The fixed point part was tough! APMO 2019 P3 wrote: Let $ABC$ be a scalene triangle with circumcircle $\Gamma$. Let $M$ be the midpoint of $BC$. A variable point $P$ is selected in the line segment $AM$. The circumcircles of triangles $BPM$ and $CPM$ intersect $\Gamma$ again at points $D$ and $E$, respectively. The lines $DP$ and $EP$ intersect (a second time) the circumcircles to triangles $CPM$ and $BPM$ at $X$ and $Y$, respectively.

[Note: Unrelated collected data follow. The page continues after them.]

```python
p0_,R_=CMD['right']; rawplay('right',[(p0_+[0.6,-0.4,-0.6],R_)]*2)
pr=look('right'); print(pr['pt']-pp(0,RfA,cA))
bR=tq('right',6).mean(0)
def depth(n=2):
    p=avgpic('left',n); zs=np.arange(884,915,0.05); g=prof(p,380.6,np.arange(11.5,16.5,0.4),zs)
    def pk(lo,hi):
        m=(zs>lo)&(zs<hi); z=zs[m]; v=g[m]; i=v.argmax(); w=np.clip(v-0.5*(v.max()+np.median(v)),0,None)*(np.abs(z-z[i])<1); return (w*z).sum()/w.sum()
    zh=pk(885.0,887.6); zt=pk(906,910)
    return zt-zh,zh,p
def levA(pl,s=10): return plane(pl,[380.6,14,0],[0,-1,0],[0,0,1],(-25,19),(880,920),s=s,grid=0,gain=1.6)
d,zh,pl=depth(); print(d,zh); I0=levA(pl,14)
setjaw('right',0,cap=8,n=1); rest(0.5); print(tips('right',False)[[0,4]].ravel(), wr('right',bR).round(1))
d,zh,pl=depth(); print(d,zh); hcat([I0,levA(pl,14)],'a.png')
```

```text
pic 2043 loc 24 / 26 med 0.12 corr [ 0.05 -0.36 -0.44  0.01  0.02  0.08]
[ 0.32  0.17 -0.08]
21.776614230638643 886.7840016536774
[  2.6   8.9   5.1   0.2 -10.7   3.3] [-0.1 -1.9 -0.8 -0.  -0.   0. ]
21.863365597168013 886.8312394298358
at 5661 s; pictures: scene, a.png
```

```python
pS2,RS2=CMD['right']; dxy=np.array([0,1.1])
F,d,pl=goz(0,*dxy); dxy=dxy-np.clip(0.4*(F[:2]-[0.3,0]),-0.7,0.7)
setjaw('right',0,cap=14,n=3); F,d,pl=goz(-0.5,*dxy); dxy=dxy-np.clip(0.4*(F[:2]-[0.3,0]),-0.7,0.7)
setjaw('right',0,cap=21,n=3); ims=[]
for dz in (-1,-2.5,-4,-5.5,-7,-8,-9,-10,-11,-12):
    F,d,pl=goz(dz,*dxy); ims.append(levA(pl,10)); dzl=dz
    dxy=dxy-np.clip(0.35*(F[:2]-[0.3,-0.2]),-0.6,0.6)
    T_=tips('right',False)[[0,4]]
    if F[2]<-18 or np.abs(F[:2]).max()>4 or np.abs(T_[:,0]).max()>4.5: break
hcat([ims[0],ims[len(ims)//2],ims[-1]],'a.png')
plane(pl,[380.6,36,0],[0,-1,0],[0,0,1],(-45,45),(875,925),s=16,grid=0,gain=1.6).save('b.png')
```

Prove that as $P$ varies, the circumcircle of $\triangle AXY$ passes through a fixed point $T$ distinct from $A$. Solution: Let $G$ be the radical center WRT $\odot (ABC),$ $\odot (BMP)$ and $\odot (CMP)$. Apply Reim's Theorem on $\odot (BMP)$ and $\odot (CMP)$ $\implies$ $BY||CE$ and $XC||BD$. If $G'$ is the reflection of $G$ over $M$, then $BG'CG$ forms a parallelogram $\implies$ $BY$ $\cap$ $CX$ $\cap$ $AM$ $=$ $G'$ $$G'Y \cdot G'B = G'P \cdot G'M = G'X \cdot G'C \implies BYCX \text{ is cyclic}$$$\angle YPD=180^{\circ}-\angle YBD=\angle DGE$ $\implies$ $PDGE$ is cyclic and, $\angle BYP$ $=$ $\angle PMC$ $=$ $\angle G'XP$ $\implies$ $G'XYP$ is cyclic $\implies$ $\angle PED$ $=$ $\angle BGG'$ $=$ $\angle PG'X$ $=$ $\angle PYX$ $\implies$ $XY||DE$. Let $DP, EP$ $\cap$ $\odot (ABC)$ $=$ $K, N$. Apply Reim's Theorem on $\odot (BMP)$, $\odot (CMP)$ and $\odot (ABC)$ $\implies$ $CK|| AM || BN$ $\implies$ $N, K$ are fixed points. Since, $XY$ $,$ $KN$ are antiparallel WRT $\angle NPK$ $\implies$ $NYXK$ is cyclic. Let $\odot (AXY)$ $\cap$ $\odot (ABC)$ $=$ $T$. Apply Radical Axes Theorem on $\odot (ABC)$, $\odot (BYXC)$, $\odot (AXYT)$ and $\odot (NYXK)$, $\odot (AXYT)$, $\odot (ABC)$ $\implies$ $AT$ $\cap$ $NK$ $\cap$ $XY$ $\cap$ $BC$ $=$ $F$ is a fixed point $\implies$ $T$ is the desired fixed point

MarkBcc168 wrote: In my opinion, this problem is a reasonable APMO P3 only if it's given in the statement that the fixed point lies on $\odot(ABC)$ as it's nearly impossible to try degenerate cases It somewhat natural to consider the case when $D$, $P$, $E$ are collinear. In this case $Y=D$, $X=E$, ($AXY$) coincide with circumcircle.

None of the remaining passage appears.